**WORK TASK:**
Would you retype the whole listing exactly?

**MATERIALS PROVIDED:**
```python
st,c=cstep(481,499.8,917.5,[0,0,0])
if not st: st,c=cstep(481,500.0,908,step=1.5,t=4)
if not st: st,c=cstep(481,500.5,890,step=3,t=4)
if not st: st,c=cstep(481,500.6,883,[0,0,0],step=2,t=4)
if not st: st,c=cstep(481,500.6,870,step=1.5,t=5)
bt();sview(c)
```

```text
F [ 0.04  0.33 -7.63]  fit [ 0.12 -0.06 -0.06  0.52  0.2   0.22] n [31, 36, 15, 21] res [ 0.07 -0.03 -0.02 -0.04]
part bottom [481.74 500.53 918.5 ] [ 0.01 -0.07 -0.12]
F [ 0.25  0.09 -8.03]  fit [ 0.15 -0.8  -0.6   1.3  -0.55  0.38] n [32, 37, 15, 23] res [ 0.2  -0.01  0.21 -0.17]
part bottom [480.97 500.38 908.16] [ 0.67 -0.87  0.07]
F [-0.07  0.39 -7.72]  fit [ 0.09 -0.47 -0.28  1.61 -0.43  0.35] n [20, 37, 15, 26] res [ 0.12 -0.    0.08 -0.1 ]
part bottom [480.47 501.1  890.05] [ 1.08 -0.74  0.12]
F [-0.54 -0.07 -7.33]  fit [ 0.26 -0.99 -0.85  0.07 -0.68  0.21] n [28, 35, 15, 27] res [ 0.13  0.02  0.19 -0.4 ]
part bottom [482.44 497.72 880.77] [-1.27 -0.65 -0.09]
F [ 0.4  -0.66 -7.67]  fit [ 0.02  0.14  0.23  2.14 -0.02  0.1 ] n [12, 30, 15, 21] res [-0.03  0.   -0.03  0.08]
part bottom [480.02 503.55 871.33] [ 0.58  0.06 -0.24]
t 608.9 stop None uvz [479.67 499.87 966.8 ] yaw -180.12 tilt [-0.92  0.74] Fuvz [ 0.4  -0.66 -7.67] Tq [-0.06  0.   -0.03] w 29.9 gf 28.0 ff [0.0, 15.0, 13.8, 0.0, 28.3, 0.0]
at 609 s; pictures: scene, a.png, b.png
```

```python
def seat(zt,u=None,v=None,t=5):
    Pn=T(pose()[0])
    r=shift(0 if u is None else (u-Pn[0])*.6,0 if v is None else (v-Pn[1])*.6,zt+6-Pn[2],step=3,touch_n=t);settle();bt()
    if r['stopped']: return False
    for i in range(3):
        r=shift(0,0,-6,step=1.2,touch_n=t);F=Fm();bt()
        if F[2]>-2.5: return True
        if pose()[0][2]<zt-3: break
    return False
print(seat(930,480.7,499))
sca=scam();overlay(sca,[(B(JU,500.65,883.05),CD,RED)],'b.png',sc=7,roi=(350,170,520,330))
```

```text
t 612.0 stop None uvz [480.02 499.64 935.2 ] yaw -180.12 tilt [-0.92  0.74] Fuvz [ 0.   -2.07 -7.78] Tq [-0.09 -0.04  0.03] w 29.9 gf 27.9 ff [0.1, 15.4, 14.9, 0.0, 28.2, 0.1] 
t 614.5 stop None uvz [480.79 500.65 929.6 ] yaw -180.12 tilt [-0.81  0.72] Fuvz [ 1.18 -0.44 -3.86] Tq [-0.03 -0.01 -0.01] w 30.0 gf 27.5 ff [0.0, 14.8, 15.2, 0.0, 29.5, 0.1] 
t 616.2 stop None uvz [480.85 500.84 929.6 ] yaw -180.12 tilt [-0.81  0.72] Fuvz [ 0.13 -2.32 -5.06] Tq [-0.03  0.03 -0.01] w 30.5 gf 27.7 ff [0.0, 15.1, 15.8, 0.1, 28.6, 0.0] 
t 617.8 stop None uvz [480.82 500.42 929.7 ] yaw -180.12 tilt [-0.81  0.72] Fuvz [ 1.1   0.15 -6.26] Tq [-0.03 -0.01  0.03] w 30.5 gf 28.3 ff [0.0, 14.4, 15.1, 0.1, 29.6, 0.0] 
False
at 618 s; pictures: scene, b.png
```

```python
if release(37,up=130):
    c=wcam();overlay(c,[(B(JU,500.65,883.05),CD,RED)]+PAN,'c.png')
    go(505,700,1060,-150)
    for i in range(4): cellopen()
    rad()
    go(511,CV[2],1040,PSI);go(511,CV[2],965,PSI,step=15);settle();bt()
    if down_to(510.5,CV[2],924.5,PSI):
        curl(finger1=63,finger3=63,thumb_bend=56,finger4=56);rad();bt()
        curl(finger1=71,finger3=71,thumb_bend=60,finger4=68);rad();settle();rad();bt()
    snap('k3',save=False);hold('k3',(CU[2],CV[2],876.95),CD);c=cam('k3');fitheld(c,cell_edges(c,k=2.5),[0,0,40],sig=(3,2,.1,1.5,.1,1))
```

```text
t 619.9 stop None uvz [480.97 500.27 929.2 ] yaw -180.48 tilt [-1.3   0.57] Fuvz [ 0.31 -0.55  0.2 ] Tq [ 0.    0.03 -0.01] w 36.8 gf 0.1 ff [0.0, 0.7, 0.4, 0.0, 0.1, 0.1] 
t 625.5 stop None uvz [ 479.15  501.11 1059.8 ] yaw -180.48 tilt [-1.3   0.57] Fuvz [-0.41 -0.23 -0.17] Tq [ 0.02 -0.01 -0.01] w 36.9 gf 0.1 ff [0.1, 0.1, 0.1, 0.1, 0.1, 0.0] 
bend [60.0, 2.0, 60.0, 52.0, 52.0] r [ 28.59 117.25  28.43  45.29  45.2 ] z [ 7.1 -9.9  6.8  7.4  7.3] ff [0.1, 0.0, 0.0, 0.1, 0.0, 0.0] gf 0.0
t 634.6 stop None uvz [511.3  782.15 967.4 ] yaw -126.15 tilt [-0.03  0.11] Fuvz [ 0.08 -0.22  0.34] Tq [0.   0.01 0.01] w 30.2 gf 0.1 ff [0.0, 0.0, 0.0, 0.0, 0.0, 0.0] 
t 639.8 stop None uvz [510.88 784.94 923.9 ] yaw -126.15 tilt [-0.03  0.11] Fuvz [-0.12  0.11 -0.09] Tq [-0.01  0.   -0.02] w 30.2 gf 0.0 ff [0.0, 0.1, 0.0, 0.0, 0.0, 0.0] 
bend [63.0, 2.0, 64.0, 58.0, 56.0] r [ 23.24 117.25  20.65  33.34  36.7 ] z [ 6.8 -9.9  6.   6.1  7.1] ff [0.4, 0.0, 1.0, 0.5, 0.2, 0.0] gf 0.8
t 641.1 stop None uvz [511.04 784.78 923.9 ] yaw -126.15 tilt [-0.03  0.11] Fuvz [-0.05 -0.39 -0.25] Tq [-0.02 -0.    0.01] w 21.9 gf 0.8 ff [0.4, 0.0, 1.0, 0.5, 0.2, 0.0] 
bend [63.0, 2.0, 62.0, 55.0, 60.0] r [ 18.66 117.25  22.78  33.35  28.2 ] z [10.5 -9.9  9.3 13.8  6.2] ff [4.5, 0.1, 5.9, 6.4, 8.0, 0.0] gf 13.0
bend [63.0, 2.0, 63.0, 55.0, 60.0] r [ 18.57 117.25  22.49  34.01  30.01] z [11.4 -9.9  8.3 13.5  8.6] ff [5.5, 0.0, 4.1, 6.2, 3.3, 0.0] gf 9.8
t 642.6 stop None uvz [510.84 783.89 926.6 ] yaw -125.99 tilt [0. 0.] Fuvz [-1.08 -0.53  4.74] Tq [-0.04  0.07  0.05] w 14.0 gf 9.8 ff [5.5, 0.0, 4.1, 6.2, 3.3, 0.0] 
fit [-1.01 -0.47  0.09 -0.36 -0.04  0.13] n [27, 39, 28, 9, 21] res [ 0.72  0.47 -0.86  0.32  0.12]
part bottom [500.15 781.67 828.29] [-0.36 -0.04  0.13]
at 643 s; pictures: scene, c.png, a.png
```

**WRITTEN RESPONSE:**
```python
st,c=cstep(481,499.8,917.5,[0,0,0])
if not st: st,c=cstep(481,500.0,908,step=1.5,t=4)
if not st: st,c=cstep(481,500.5,890,step=3,t=4)
if not st: st,c=cstep(481,500.6,883,[0,0,0],step=2,t=4)
if not st: st,c=cstep(481,500.6,870,step=1.5,t=5)
bt();sview(c)
```

```text
F [ 0.04  0.33 -7.63]  fit [ 0.12 -0.06 -0.06  0.52  0.2   0.22] n [31, 36, 15, 21] res [ 0.07 -0.03 -0.02 -0.04]
part bottom [481.74 500.53 918.5 ] [ 0.01 -0.07 -0.12]
F [ 0.25  0.09 -8.03]  fit [ 0.15 -0.8  -0.6   1.3  -0.55  0.38] n [32, 37, 15, 23] res [ 0.2  -0.01  0.21 -0.17]
part bottom [480.97 500.38 908.16] [ 0.67 -0.87  0.07]
F [-0.07  0.39 -7.72]  fit [ 0.09 -0.47 -0.28  1.61 -0.43  0.35] n [20, 37, 15, 26] res [ 0.12 -0.    0.08 -0.1 ]
part bottom [480.47 501.1  890.05] [ 1.08 -0.74  0.12]
F [-0.54 -0.07 -7.33]  fit [ 0.26 -0.99 -0.85  0.07 -0.68  0.21] n [28, 35, 15, 27] res [ 0.13  0.02  0.19 -0.4 ]
part bottom [482.44 497.72 880.77] [-1.27 -0.65 -0.09]
F [ 0.4  -0.66 -7.67]  fit [ 0.02  0.14  0.23  2.14 -0.02  0.1 ] n [12, 30, 15, 21] res [-0.03  0.   -0.03  0.08]
part bottom [480.02 503.55 871.33] [ 0.58  0.06 -0.24]
t 608.9 stop None uvz [479.67 499.87 966.8 ] yaw -180.12 tilt [-0.92  0.74] Fuvz [ 0.4  -0.66 -7.67] Tq [-0.06  0.   -0.03] w 29.9 gf 28.0 ff [0.0, 15.0, 13.8, 0.0, 28.3, 0.0]
at 609 s; pictures: scene, a.png, b.png
```

```python
def seat(zt,u=None,v=None,t=5):
    Pn=T(pose()[0])
    r=shift(0 if u is None else (u-Pn[0])*.6,0 if v is None else (v-Pn[1])*.6,zt+6-Pn[2],step=3,touch_n=t);settle();bt()
    if r['stopped']: return False
    for i in range(3):
        r=shift(0,0,-6,step=1.2,touch_n=t);F=Fm();bt()
        if F[2]>-2.5: return True
        if pose()[0][2]<zt-3: break
    return False
print(seat(930,480.7,499))
sca=scam();overlay(sca,[(B(JU,500.65,883.05),CD,RED)],'b.png',sc=7,roi=(350,170,520,330))
```

```text
t 612.0 stop None uvz [480.02 499.64 935.2 ] yaw -180.12 tilt [-0.92  0.74] Fuvz [ 0.   -2.07 -7.78] Tq [-0.09 -0.04  0.03] w 29.9 gf 27.9 ff [0.1, 15.4, 14.9, 0.0, 28.2, 0.1] 
t 614.5 stop None uvz [480.79 500.65 929.6 ] yaw -180.12 tilt [-0.81  0.72] Fuvz [ 1.18 -0.44 -3.86] Tq [-0.03 -0.01 -0.01] w 30.0 gf 27.5 ff [0.0, 14.8, 15.2, 0.0, 29.5, 0.1] 
t 616.2 stop None uvz [480.85 500.84 929.6 ] yaw -180.12 tilt [-0.81  0.72] Fuvz [ 0.13 -2.32 -5.06] Tq [-0.03  0.03 -0.01] w 30.5 gf 27.7 ff [0.0, 15.1, 15.8, 0.1, 28.6, 0.0] 
t 617.8 stop None uvz [480.82 500.42 929.7 ] yaw -180.12 tilt [-0.81  0.72] Fuvz [ 1.1   0.15 -6.26] Tq [-0.03 -0.01  0.03] w 30.5 gf 28.3 ff [0.0, 14.4, 15.1, 0.1, 29.6, 0.0] 
False
at 618 s; pictures: scene, b.png
```

```python
if release(37,up=130):
    c=wcam();overlay(c,[(B(JU,500.65,883.05),CD,RED)]+PAN,'c.png')
    go(505,700,1060,-150)
    for i in range(4): cellopen()
    rad()
    go(511,CV[2],1040,PSI);go(511,CV[2],965,PSI,step=15);settle();bt()
    if down_to(510.5,CV[2],924.5,PSI):
        curl(finger1=63,finger3=63,thumb_bend=56,finger4=56);rad();bt()
        curl(finger1=71,finger3=71,thumb_bend=60,finger4=68);rad();settle();rad();bt()
    snap('k3',save=False);hold('k3',(CU[2],CV[2],876.95),CD);c=cam('k3');fitheld(c,cell_edges(c,k=2.5),[0,0,40],sig=(3,2,.1,1.5,.1,1))
```

```text
t 619.9 stop None uvz [480.97 500.27 929.2 ] yaw -180.48 tilt [-1.3   0.57] Fuvz [ 0.31 -0.55  0.2 ] Tq [ 0.    0.03 -0.01] w 36.8 gf 0.1 ff [0.0, 0.7, 0.4, 0.0, 0.1, 0.1] 
t 625.5 stop None uvz [ 479.15  501.11 1059.8 ] yaw -180.48 tilt [-1.3   0.57] Fuvz [-0.41 -0.23 -0.17] Tq [ 0.02 -0.01 -0.01] w 36.9 gf 0.1 ff [0.1, 0.1, 0.1, 0.1, 0.1, 0.0] 
bend [60.0, 2.0, 60.0, 52.0, 52.0] r [ 28.59 117.25  28.43  45.29  45.2 ] z [ 7.1 -9.9  6.8  7.4  7.3] ff [0.1, 0.0, 0.0, 0.1, 0.0, 0.0] gf 0.0
t 634.6 stop None uvz [511.3  782.15 967.4 ] yaw -126.15 tilt [-0.03  0.11] Fuvz [ 0.08 -0.22  0.34] Tq [0.   0.01 0.01] w 30.2 gf 0.1 ff [0.0, 0.0, 0.0, 0.0, 0.0, 0.0] 
t 639.8 stop None uvz [510.88 784.94 923.9 ] yaw -126.15 tilt [-0.03  0.11] Fuvz [-0.12  0.11 -0.09] Tq [-0.01  0.   -0.02] w 30.2 gf 0.0 ff [0.0, 0.1, 0.0, 0.0, 0.0, 0.0] 
bend [63.0, 2.0, 64.0, 58.0, 56.0] r [ 23.24 117.25  20.65  33.34  36.7 ] z [ 6.8 -9.9  6.   6.1  7.1] ff [0.4, 0.0, 1.0, 0.5, 0.2, 0.0] gf 0.8
t 641.1 stop None uvz [511.04 784.78 923.9 ] yaw -126.15 tilt [-0.03  0.11] Fuvz [-0.05 -0.39 -0.25] Tq [-0.02 -0.    0.01] w 21.9 gf 0.8 ff [0.4, 0.0, 1.0, 0.5, 0.2, 0.0] 
bend [63.0, 2.0, 62.0, 55.0, 60.0] r [ 18.66 117.25  22.78  33.35  28.2 ] z [10.5 -9.9  9.3 13.8  6.2] ff [4.5, 0.1, 5.9, 6.4, 8.0, 0.0] gf 13.0
bend [63.0, 2.0, 63.0, 55.0, 60.0] r [ 18.57 117.25  22.49  34.01  30.01] z [11.4 -9.9  8.3 13.5  8.6] ff [5.5, 0.0, 4.1, 6.2, 3.3, 0.0] gf 9.8
t 642.6 stop None uvz [510.84 783.89 926.6 ] yaw -125.99 tilt [0. 0.] Fuvz [-1.08 -0.53  4.74] Tq [-0.04  0.07  0.05] w 14.0 gf 9.8 ff [5.5, 0.0, 4.1, 6.2, 3.3, 0.0] 
fit [-1.01 -0.47  0.09 -0.36 -0.04  0.13] n [27, 39, 28, 9, 21] res [ 0.72  0.47 -0.86  0.32  0.12]
part bottom [500.15 781.67 828.29] [-0.36 -0.04  0.13]
at 643 s; pictures: scene, c.png, a.png
```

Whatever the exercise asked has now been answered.